Auch der Gartenſänger duldet innerhalb ſeines Gebietes kein zweites Paar der gleichen Art.
Zwei Männchen, welche neben einander wohnen, eifern ſich gegenſeitig nicht blos zum Geſange an
ſondern raufen ſich auch ſehr häufig. „Es darf ſich‟, ſagt Naumann, „kein anderer ſeiner Art
blicken laſſen; er wird ſogleich mit grimmigen Biſſen verfolgt und ſofort wieder aus dem Revier
gejagt. Der Eindringling widerſetzt ſich aber meiſtens, und dann gibt es heftige Schlägereien, ſo daß
man nicht ſelten ein Paar ſolcher Zänker, welche ſich gepackt haben, im Streit zur Erde herabpurzeln,
hierüber dann aber gewöhnlich erſchreckt, plötzlich aus einander fahren, und nun einen Jeden ſeinem
Standort zueilen ſieht.
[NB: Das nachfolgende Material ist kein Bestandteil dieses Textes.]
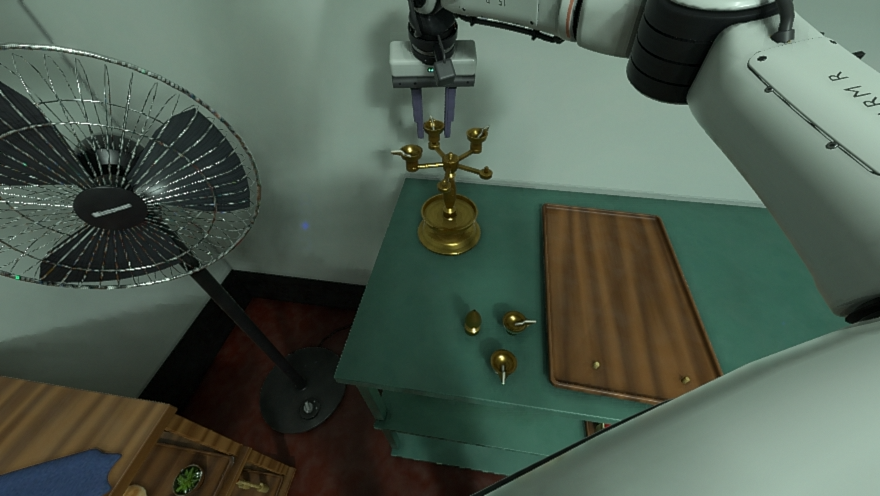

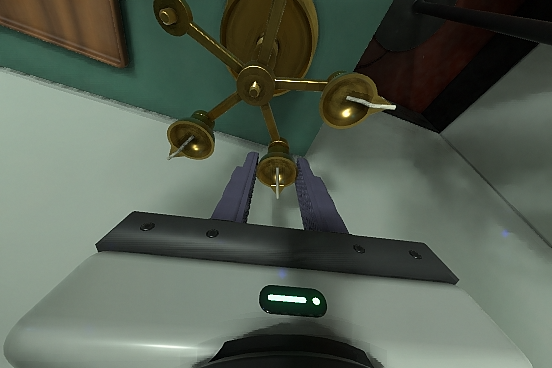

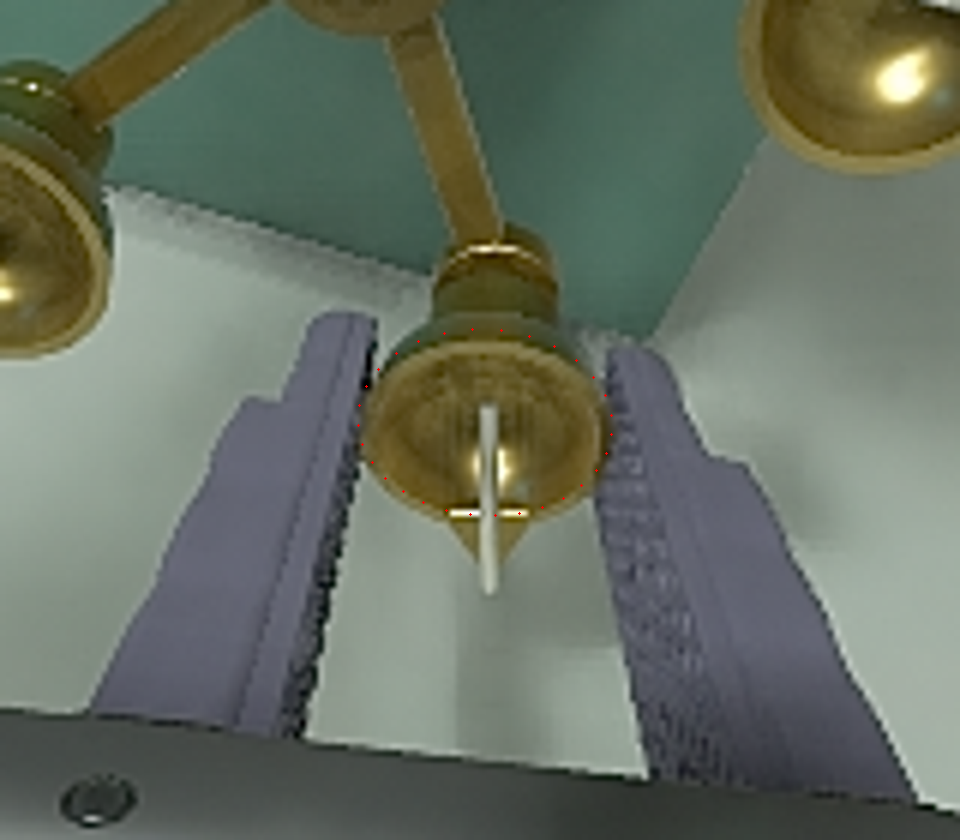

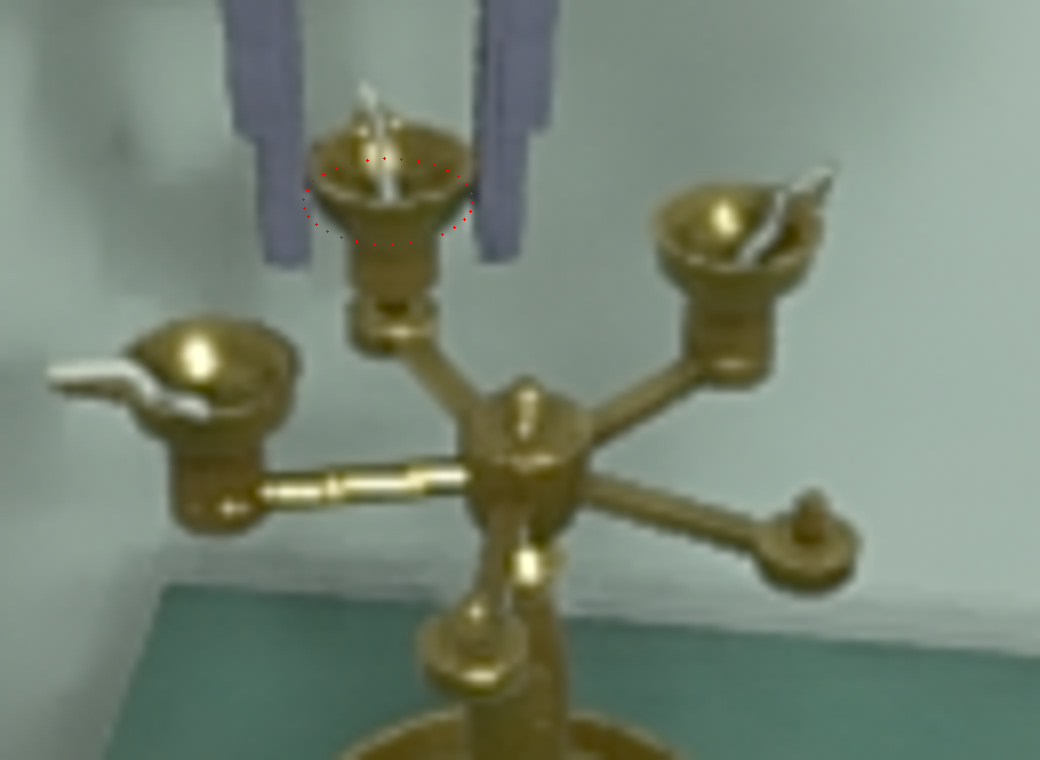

Auch andere Vögel, welche um ſie wohnen, necken und jagen ſie gern.‟

Die Hauptnahrung des Gartenſängers beſteht aus Käferchen und andern kleinen fliegenden
Kerbthieren, welche von den Blättern abgeleſen oder aus der Luft weggefangen werden. Deshalb
ſieht man ihn auch häufig in den Baumkronen umherflattern oder ſelbſt über die ſchützenden Zweige
hinausflattern. Hier und da macht ſich der ſonſt nur nützliche Vogel als Bienenräuber verhaßt.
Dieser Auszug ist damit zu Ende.